邪神になりました18
目の前の悲惨な光景に戦いを仕掛けた者達は息を呑む。
セントセルス神興国が誇る軍艦が、次々と爆炎を上げて沈んでいくのだ。
アクが放った黒い光は単なる魔法弾だったが、魔法弾と言うには恐ろしく、魔法レーザーと言った方がしっくりくる。
黒い光が包み込んだ場所はまるで世界が切り取られたように姿を変えていた。
半分になった船からは爆炎が起こり、空を飛んでいた鳥人や魔法師達が姿を消していた。
「これほどまでに・・・・」
自身の横を通り過ぎたことで、コウガはその恐ろしさを痛感する。
ルーがアクの腕にぶら下がらなければ、コウガは確実に死んでいた。
戦況をマズイと感じたサキュウが動く。
「慌てるな。俺達には精霊が付いている」
12枚の羽根を羽ばたかせ、サキュウがコウガの前に降り立ちアクと対峙する。
4人の勇者と二人の美少女によって抑えられたアクを見て、サキュウはどうすればいいのか考えていた。
「考えても仕方ないだろう。今はこいつを目覚めさせるのが先だ」
そんなサキュウの前に黄色い光を放つサントンが二本の剣を構える。
「王よ、態々王が出なくても私が行きます」
サントンに随分と過保護になったセントハルクがサントンと並び立つように剛槍を構える。

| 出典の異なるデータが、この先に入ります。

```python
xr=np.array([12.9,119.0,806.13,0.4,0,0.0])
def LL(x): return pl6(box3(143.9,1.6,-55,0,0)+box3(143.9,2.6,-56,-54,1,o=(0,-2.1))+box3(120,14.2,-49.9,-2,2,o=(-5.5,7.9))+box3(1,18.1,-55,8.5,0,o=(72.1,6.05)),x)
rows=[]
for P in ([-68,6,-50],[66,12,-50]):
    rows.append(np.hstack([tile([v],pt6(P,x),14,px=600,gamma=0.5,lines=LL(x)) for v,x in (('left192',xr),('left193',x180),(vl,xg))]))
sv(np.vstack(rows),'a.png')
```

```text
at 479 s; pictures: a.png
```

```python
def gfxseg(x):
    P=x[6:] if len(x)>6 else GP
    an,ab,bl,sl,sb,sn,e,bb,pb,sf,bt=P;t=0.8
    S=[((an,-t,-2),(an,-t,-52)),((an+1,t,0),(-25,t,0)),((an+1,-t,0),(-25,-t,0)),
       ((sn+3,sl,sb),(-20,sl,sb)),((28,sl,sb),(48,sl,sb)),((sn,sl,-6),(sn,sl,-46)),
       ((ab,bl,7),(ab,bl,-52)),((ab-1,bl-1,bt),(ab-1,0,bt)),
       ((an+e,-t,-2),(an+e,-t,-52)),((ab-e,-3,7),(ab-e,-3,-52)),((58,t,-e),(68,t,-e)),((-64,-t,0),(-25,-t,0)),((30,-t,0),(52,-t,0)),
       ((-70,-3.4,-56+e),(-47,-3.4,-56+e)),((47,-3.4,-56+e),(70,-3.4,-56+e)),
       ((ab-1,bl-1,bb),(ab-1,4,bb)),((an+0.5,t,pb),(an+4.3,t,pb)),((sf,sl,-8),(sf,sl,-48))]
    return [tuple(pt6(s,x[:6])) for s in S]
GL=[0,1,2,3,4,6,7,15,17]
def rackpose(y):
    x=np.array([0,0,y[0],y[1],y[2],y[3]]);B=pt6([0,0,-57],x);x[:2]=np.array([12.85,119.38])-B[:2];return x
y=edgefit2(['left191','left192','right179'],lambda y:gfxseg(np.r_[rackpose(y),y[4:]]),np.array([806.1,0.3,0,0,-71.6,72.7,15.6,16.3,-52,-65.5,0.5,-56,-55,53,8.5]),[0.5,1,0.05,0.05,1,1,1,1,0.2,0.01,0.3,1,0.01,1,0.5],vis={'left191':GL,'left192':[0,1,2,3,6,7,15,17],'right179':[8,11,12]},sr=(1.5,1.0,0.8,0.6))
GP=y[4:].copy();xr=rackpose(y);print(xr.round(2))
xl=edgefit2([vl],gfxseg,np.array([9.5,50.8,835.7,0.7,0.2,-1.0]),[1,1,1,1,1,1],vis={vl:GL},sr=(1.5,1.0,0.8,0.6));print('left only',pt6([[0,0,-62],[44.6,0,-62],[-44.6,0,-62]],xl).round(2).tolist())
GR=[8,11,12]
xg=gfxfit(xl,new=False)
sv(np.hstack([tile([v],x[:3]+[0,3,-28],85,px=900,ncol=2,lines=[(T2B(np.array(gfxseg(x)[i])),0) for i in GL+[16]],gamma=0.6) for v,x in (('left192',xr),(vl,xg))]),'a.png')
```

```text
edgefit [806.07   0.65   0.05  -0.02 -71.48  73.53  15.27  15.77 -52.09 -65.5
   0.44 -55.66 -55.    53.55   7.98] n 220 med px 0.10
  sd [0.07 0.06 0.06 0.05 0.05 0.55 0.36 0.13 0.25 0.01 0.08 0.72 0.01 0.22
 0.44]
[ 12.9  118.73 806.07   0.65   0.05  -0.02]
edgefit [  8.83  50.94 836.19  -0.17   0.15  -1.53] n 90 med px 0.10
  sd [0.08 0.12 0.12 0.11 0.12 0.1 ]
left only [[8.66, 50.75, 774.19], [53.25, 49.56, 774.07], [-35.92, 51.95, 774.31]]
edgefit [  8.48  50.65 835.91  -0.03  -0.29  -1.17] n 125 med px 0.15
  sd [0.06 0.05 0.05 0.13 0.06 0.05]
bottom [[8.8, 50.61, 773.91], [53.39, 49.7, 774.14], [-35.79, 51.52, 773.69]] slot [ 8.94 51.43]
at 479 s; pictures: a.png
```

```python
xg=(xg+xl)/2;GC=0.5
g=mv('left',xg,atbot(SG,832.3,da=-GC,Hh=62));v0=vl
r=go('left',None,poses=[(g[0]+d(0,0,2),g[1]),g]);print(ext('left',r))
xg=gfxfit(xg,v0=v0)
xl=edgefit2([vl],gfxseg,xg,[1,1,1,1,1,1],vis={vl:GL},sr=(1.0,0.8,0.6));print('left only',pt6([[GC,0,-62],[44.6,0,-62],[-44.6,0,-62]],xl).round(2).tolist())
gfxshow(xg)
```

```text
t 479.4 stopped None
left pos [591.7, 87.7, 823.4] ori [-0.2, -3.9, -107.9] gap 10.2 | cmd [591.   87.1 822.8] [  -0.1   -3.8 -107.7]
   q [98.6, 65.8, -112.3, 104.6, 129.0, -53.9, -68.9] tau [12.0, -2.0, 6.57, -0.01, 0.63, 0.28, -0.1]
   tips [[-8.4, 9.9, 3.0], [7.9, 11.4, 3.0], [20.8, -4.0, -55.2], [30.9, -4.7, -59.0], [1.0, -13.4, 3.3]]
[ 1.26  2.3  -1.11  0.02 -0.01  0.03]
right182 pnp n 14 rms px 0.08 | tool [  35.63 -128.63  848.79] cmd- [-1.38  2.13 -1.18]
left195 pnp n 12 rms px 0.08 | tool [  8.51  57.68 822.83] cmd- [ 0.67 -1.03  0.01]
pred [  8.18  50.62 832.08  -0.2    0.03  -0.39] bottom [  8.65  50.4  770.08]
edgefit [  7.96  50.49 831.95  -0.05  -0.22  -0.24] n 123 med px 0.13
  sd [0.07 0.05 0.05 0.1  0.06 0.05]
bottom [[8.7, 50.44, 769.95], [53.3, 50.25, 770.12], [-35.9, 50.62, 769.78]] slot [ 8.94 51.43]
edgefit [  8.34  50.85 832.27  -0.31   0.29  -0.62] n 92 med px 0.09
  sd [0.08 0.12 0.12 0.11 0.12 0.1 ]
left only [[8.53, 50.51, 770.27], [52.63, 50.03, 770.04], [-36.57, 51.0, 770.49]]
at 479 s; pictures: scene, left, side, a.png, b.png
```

勇者達の行動を見守っていたバンガロウ&アース組が動き出した。
「まぁ二人でやればいいだろ。そうだ、ルールイスの姫さん。あとアスガルトの姫さん、あんたらは鬼人達と協力して、軍艦やらなんやらの救助に向かってくれ」
サントンはそれぞれの能力を考えて指示を出す。
リリーセリア・ミシェル・ルールイスはずっと引きこもっていた。
異世界から勇者を召喚することに反対し、そして魔王復活を阻止するために研究を続けてきた。
しかし、彼女の力では魔王を倒すことはできない。
彼女は研究を続ければ続けるほど、自分の力の無さを痛感し、彼女ができることは人を癒すことだけだとわかったのだった。
魔王との戦いはたくさんの犠牲者を出す。
それを癒す者になりたいと考えたのだ。
「女神の抱擁」
彼女は炎上する船の上を舞い、光の魔法を行使する。
苦しんでいた者は安らぎの表情になり、傷付き動けなかった者は痛みが無くなり自身の痛いところを何度も動かしている。
「次は私」
ドロップ・ドゥ・バロックは氷の魔女という異名を持つ。
その才能は素晴らしく、アスガルトの中でも類まれなる逸材と呼ばれていた。
ドロップは海を凍らせ、爆炎を上げる船を消火する。
アスガルトという国は荒野が続き、砂地が多い。
そのため水の魔法は貴重とされている。
さらに雪の降らないアスガルトで、雪を降らせることができるドロップは他国の聖女と変わらない扱いを受けてきた。
二人の王女がアクの作り出した地獄絵図を終わらせる。
氷によって足場ができたことで、鬼人三人衆は氷の上に降りて、シノビの極意で作り出した分身を走り回らせる。
一人では脱出出来ない者や、怪我が治っても意識を失った者を探して救出していく。
5人の活躍で悲惨な状況はある程度落ち着きを取り戻した。
それを確認したことで、サキュウやコウガの心にも余裕ができた。
二人が魔王と化したアクを見れば、4人の勇者は拘束を解きルーとヨナもアクから離れていた。
アクの前にはサントンとセントハルクがいる。
それまで天ばかり見ていたアクもサントンと目を合わせるようにサントンの顔を見ていた。
「バカ野郎が!魔王なんかになりやがって……苦しいなら苦しいって言ってくれればよ……そりゃ俺もお前に甘えてたぞ。でも俺達は友だろ?バカが」
サントンは仮面に隠させたアクの顔を見て悲しくなり、そしてその瞳に自分が映っていないことを悲しんだ。
「王様、危険です」
セントハルクはいつでもアクを突けるように剛槍を構えたままだ。
「黙ってろ」
サントンはセントハルクの言葉を遮る。
「今はアクと話してるんだ。なぁアク、もしお前がおかしくなっちまってるなら俺がお前を元に戻してやる。でもな、もし声が聴こえてるなら戻ってこいよ。お前と戦うとか俺は嫌だぜ」
サントンは剣を納め、アクに手を差し出す。
「もし俺の声が聴こえているなら手を取れ、アク」
サントンの表情は信頼する仲間に向ける者に間違いなかった。
周りの者達もサントンの手をアクが取ることを願った。